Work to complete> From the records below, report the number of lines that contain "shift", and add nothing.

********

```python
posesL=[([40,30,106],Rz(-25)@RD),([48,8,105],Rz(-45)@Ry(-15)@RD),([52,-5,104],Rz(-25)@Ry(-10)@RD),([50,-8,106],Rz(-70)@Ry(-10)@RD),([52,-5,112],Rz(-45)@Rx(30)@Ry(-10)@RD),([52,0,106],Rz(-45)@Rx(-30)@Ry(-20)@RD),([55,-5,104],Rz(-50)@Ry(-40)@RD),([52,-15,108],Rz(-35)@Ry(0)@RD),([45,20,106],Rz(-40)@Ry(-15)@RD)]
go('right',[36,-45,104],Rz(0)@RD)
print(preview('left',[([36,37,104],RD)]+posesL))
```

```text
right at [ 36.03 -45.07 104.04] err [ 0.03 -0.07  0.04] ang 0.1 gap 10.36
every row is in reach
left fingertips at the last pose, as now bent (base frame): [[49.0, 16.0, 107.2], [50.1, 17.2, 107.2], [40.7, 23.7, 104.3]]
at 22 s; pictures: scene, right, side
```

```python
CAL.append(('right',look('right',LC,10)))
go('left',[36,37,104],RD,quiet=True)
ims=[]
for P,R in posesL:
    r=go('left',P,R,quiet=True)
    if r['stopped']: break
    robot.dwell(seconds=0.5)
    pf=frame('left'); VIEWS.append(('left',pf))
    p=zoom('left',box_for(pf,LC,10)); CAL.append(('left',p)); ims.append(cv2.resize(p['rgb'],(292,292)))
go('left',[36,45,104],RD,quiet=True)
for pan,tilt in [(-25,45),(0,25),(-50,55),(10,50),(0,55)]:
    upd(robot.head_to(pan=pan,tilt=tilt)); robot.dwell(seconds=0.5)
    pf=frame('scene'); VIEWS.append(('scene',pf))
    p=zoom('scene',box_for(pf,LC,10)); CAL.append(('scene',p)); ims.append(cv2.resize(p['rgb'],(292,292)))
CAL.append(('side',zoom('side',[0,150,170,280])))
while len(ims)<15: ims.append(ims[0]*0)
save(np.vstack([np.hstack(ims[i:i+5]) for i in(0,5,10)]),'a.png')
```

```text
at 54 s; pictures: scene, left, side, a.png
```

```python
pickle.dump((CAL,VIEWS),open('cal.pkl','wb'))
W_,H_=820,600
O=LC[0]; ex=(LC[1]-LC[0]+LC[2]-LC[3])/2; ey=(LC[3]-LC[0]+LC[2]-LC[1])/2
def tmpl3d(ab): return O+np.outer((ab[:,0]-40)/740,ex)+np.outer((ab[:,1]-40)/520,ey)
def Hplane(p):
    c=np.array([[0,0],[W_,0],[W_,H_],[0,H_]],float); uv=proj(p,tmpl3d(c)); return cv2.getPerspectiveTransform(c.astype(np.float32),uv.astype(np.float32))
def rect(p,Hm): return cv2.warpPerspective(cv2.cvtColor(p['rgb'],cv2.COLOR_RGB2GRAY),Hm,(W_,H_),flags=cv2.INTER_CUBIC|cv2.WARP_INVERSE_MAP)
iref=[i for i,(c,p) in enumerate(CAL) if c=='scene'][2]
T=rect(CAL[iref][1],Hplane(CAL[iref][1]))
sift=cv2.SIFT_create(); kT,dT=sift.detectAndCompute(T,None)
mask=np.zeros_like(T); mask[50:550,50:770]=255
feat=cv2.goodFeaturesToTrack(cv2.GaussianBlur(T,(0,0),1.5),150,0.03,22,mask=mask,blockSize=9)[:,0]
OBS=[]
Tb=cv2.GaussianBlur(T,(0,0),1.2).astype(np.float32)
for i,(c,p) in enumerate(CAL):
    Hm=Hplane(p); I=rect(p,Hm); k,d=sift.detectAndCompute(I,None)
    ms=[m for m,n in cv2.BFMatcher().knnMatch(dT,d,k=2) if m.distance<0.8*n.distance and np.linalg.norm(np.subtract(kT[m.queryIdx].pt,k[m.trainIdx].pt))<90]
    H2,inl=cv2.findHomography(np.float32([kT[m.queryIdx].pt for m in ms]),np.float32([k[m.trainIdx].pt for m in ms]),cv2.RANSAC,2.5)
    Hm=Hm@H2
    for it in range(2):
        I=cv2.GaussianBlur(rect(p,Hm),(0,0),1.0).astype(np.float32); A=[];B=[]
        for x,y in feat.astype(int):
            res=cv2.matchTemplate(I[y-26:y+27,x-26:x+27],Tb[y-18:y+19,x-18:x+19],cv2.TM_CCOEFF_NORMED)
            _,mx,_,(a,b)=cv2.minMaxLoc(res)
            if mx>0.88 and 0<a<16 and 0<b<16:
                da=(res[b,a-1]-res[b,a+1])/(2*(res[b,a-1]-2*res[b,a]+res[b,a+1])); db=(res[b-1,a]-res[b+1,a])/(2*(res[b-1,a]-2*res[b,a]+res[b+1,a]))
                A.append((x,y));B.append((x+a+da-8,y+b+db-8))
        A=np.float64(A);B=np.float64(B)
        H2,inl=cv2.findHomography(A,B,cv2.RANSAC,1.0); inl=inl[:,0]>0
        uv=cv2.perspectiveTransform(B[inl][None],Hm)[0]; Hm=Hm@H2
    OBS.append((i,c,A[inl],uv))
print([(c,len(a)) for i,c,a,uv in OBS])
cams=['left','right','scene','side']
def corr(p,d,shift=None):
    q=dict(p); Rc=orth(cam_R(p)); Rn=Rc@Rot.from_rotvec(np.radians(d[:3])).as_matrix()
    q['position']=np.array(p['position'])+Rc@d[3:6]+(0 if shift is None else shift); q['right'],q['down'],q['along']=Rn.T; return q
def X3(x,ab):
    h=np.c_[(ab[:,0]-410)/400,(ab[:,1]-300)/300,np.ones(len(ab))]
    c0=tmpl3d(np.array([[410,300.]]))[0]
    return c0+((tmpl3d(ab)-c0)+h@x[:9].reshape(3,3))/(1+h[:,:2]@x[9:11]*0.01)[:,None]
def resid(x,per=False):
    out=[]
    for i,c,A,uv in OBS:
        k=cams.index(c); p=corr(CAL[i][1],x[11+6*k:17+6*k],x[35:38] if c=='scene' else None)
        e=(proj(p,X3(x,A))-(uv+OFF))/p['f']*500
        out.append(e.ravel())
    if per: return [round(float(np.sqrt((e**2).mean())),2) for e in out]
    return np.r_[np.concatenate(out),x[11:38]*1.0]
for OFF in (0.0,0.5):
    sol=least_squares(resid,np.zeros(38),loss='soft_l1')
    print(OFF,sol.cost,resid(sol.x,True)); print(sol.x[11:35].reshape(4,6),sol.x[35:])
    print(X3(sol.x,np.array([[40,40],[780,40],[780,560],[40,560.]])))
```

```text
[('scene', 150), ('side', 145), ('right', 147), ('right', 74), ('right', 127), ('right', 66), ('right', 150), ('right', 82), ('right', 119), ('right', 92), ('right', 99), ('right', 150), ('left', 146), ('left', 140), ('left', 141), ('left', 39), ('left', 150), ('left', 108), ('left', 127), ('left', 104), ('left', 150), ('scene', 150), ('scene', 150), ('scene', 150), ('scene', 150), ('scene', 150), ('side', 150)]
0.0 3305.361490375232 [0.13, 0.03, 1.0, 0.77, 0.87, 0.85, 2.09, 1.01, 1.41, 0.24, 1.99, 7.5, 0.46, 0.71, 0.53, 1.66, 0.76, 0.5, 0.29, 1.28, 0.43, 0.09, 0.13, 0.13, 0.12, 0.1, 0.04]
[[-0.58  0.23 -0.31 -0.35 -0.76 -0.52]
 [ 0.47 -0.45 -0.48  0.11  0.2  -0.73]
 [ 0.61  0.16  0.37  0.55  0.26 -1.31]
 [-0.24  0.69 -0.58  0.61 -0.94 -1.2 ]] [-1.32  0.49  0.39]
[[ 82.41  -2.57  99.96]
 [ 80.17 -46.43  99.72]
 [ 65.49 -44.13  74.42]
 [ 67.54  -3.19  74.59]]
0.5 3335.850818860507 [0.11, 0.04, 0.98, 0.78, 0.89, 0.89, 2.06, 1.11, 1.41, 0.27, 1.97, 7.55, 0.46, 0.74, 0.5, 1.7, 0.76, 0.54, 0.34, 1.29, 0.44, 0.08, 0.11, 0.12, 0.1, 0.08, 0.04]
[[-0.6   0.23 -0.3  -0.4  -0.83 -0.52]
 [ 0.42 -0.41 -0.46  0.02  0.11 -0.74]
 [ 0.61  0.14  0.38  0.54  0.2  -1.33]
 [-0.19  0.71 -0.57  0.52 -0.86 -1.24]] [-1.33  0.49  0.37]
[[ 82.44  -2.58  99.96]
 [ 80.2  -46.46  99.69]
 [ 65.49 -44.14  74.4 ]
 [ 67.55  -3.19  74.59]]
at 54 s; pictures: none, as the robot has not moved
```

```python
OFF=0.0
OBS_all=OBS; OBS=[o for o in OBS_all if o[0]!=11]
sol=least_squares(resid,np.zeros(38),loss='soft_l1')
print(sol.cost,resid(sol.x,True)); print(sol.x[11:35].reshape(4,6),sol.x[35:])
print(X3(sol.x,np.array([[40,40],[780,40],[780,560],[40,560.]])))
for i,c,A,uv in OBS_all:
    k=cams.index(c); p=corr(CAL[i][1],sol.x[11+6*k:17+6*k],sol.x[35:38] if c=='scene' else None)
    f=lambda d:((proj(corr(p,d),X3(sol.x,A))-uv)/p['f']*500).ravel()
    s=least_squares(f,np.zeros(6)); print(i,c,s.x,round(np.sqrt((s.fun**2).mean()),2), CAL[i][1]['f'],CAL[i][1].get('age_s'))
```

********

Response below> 2